XVe siècle. Formules des serments que doivent prêter divers officiers municipaux de Mirepoix avant d'entrer en charge
Initiale T du Te Igitur du Sacramentaire, ou « saint tegitur », de Saint-Denis, enluminure figurant le début du Canon de la Messe, IXe siècle.
La préface terminée, le prêtre, étendant, élevant et joignant les mains, levant les yeux vers le ciel, et les abaissant aussitôt, profondément incliné devant l’autel, les mains posées sur lui, dit : Te igitur, clementissime Pater, per Iesum Christum, Filium tuum, Dominum nostrum, supplices rogamus ac petimus, osculatur Altare et, iunctis manibus ante pectus, dicit...
« Toi, donc, Père très bon, nous te prions humblement et te demandons par Jésus-Christ ton Fils, notre Seigneur, — il baise l’Autel, et les mains jointes devant la poitrine, il dit... »
Cf. Alain Rauwel, « La croix d’autel : image sainte ou objet de culte ? » in Visibilité et présence de l’image dans l’espace ecclésial : Byzance et Moyen Âge occidental, Paris, Éditions de la Sorbonne, 2019, pp. 141-151 : « Il convient de rappeler l’importance de la page enluminée du missel représentant la Crucifixion en tête du Canon, héritière du traitement en croix de l’initiale T de Te igitur, l’incipit de la prière consécratoire. »
Écrit en vieil occitan, le formulaire traduit ci-dessous ne porte pas de date. Félix Pasquier, qui en a fait la transcription, signale que l'écriture de ce formulaire est typique du XVe siècle et que les intertitres, au vu de leur écriture différente, ont été ajoutés au XVIIIe siècle.
Très représentatif de la culture du serment qui est propre à tout le Moyen Âge, ce formulaire nous rappelle qu'on jurait alors, à Mirepoix comme ailleurs, devant le Te igitur qui précède dans le grand missel auquel se réfère le célébrant, le Canon de la messe.
Les différentes formules réunies dans ce formulaire montrent toutes que la pratique du serment vise à asseoir et à renforcer le sentiment d'appartenance à une communauté dans laquelle chacun se trouve rappelé par ledit serment à la responsablité qui est la sienne relativement à tous les autres, i.e. relativement à une totalité (universitas) ordonnée, ou d'apparence ordonnée, puisque supposément soumise à une loi qui se déploie par effet de ruissellement à partir de Dieu, puis du roi, puis du seigneur de Mirepoix, puis du bayle, puis des consuls, jusqu'au simple habitant de l'universitas, autrement dit, de la cieutat (cité), non pas celle de Dieu ici — la Jérusalem céleste —, mais celle de Mirepoix.

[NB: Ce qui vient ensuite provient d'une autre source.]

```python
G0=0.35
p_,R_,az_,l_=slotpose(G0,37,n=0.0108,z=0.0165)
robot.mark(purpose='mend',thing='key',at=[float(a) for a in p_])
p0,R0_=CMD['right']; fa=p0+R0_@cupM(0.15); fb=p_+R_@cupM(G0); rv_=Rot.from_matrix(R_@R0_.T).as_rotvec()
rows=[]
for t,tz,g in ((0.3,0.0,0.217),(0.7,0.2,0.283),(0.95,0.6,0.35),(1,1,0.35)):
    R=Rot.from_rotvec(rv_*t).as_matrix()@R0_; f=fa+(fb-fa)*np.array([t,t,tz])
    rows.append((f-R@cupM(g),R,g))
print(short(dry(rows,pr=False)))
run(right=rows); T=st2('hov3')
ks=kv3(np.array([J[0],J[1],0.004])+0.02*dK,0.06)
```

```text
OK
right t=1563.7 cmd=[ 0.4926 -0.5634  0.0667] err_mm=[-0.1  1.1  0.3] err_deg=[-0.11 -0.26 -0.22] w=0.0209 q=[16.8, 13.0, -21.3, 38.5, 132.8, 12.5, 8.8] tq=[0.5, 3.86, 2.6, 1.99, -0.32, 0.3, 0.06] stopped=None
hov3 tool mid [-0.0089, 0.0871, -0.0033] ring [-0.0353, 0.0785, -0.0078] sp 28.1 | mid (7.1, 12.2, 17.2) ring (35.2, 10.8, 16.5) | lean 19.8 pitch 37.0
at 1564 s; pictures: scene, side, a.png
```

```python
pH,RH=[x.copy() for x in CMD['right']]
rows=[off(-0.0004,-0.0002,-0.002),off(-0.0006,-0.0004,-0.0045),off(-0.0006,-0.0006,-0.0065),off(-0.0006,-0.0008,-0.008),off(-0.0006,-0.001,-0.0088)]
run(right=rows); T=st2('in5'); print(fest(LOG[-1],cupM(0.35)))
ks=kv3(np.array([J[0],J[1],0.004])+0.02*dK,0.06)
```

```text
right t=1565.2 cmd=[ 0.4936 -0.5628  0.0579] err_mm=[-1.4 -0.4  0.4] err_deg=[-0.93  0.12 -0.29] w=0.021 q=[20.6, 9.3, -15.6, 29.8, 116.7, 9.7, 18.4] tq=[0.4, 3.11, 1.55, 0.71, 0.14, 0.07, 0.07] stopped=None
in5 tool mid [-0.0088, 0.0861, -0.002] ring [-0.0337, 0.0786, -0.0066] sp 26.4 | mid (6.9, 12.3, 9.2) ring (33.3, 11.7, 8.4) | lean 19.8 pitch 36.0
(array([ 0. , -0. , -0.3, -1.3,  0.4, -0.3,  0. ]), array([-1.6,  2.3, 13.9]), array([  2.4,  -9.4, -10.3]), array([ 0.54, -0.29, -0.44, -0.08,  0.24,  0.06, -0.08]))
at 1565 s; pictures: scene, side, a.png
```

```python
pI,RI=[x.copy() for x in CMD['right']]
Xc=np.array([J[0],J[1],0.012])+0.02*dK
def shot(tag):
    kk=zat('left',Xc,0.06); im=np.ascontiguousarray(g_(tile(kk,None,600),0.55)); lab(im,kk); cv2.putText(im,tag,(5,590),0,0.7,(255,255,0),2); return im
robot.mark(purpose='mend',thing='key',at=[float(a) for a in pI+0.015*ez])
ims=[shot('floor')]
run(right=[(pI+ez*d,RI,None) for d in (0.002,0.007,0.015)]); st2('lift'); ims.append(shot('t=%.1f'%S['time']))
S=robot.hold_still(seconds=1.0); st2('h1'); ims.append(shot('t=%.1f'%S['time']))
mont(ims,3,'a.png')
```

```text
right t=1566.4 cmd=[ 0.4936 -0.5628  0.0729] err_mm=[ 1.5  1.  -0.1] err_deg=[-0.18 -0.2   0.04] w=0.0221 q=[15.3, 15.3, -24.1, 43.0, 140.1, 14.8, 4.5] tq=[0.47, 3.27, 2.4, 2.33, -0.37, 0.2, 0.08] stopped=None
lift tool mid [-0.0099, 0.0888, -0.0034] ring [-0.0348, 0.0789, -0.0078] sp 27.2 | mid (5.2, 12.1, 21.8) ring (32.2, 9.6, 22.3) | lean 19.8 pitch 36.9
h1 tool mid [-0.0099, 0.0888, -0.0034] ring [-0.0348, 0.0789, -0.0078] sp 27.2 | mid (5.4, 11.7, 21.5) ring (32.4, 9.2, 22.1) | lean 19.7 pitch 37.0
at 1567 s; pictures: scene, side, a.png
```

La Jérusalem céleste, détail de la Tapisserie de l'Apocalypse du Château d'Angers.
Aucune cité terrestre, au vrai, n'est idéale, on le sait. Les chartes réunies dans le cartulaire de Mirepoix témoignent d'ailleurs assez des conflits qui, nonobstant les serments des uns et des autres, opposent les consuls et la population de Mirepoix au seigneur dudit Mirepoix, des siècles durant. On peut aujourd'hui s'étonner du degré d'intégration qui est celui de l'individu dans l'universitas médiévale, voire même en rêver, au moins sur le mode de l'utopie, ou encore sur le mode, peu risqué, de la nostalgie — Autrefois, c'était mieux ! Mais on peut s'en inquiéter aussi, y voir le moyen d'un insupportable assujettissement, et donc, s'en détourner.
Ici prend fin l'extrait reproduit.